Shure is credited with several industry firsts. In 1948, the company introduced the 900MG, the first phonograph cartridge capable of playing both long-playing and 78 rpm records, and in 1954, Shure's M12 Dynetic Phono Reproducer tonearm and cartridge set established an industry standard with a tracking force of only one gram. The M1 Studio Dynetic Cartridge introduced the principle of a moving magnet within a stationary coil, an engineering concept that dominated cartridge design for nearly 25 years due to its higher output, lower noise, and greater headroom.
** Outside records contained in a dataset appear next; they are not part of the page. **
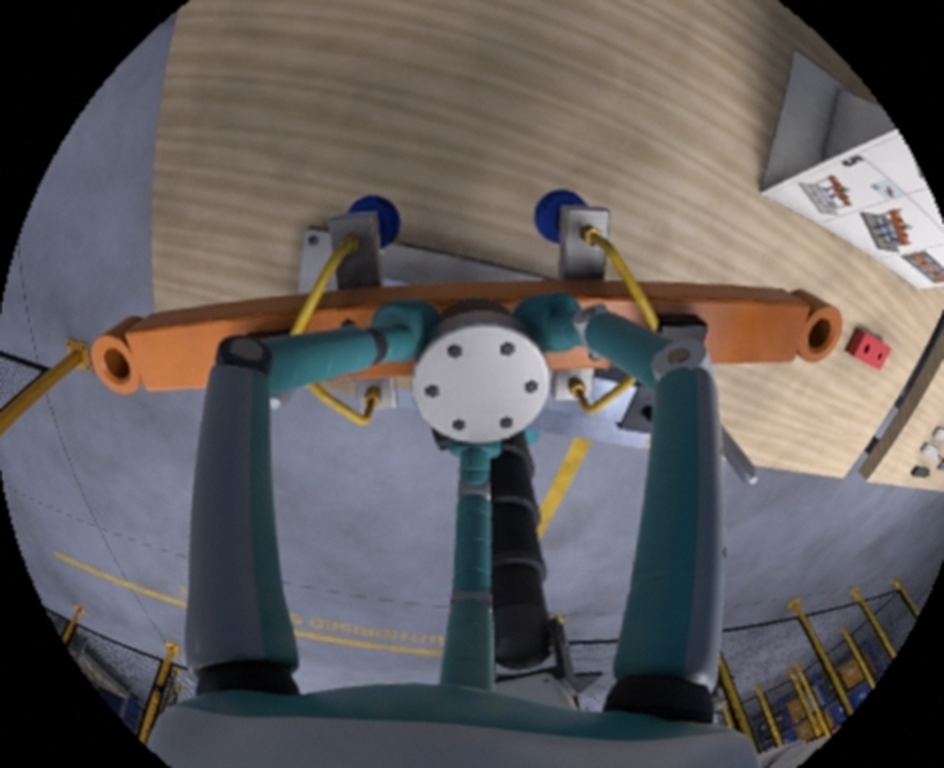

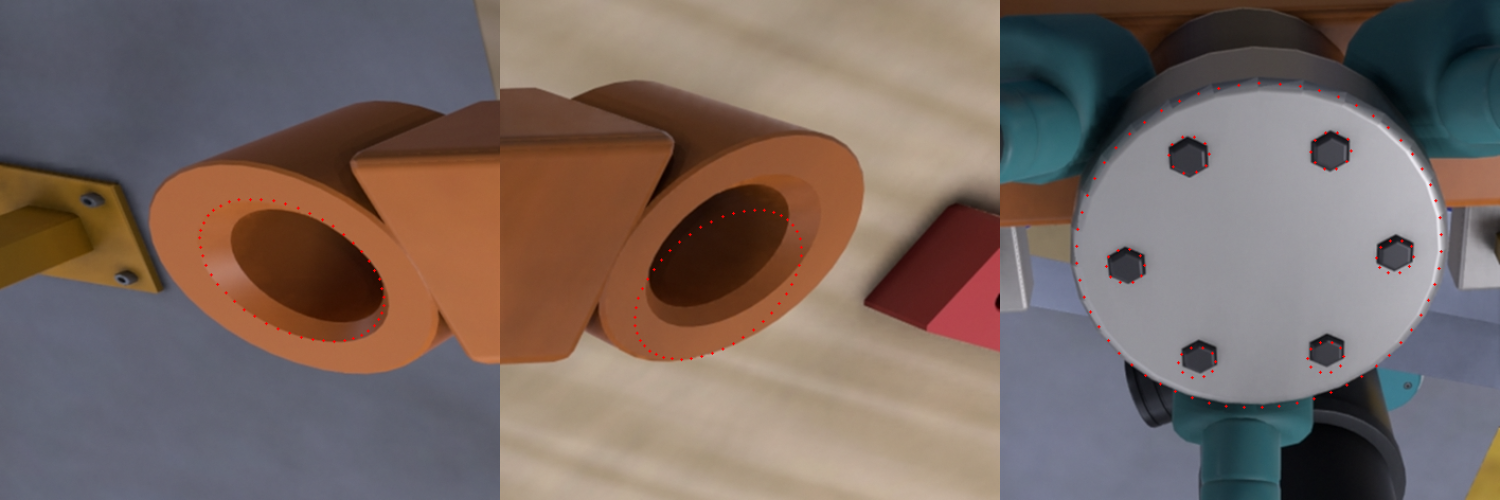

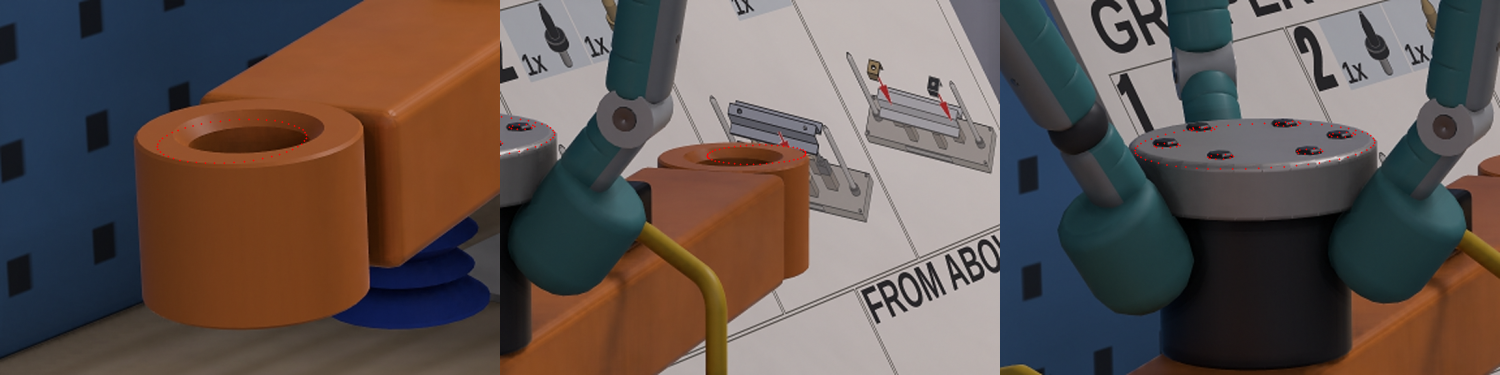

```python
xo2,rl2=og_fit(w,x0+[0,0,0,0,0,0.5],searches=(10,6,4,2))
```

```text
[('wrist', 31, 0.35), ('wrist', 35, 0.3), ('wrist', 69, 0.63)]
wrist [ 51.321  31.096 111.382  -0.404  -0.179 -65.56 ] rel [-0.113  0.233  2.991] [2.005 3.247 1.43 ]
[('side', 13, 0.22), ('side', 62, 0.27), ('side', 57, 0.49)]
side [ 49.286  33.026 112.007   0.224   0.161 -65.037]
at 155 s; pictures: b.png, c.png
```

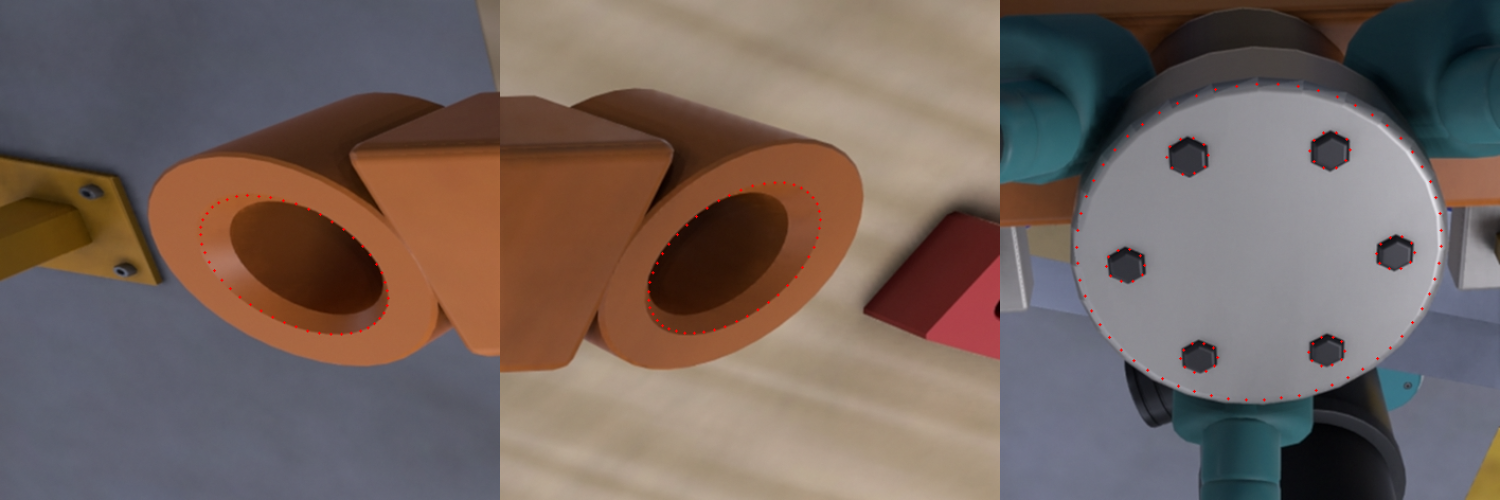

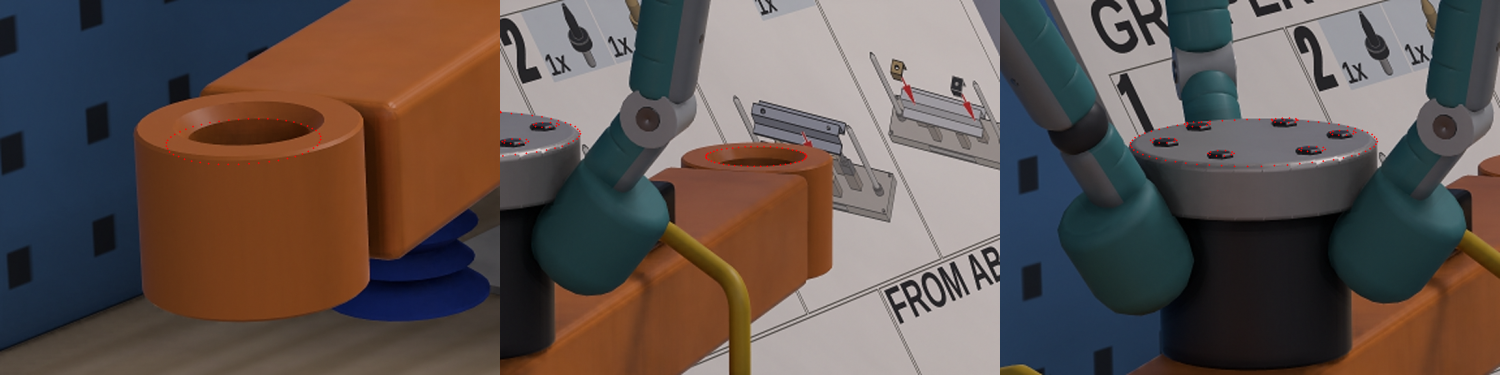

The Shure M3D, introduced in 1958, was the first ever stereo moving magnet cartridge, with 20 dB of stereo separation at 20 kHz.

Shure has also designed and manufactured cartridges specifically for disc jockeys. Their M35X and Whitelabel cartridges are designed for nightclubs. The M44-7, however, is designed for scratching, which involves playing a vinyl record forward and backward rhythmically. The M44-7 cartridge is renowned for its tracking and skip resistance, which has made it a popular choice of turntablists such as The Invisibl Skratch Piklz.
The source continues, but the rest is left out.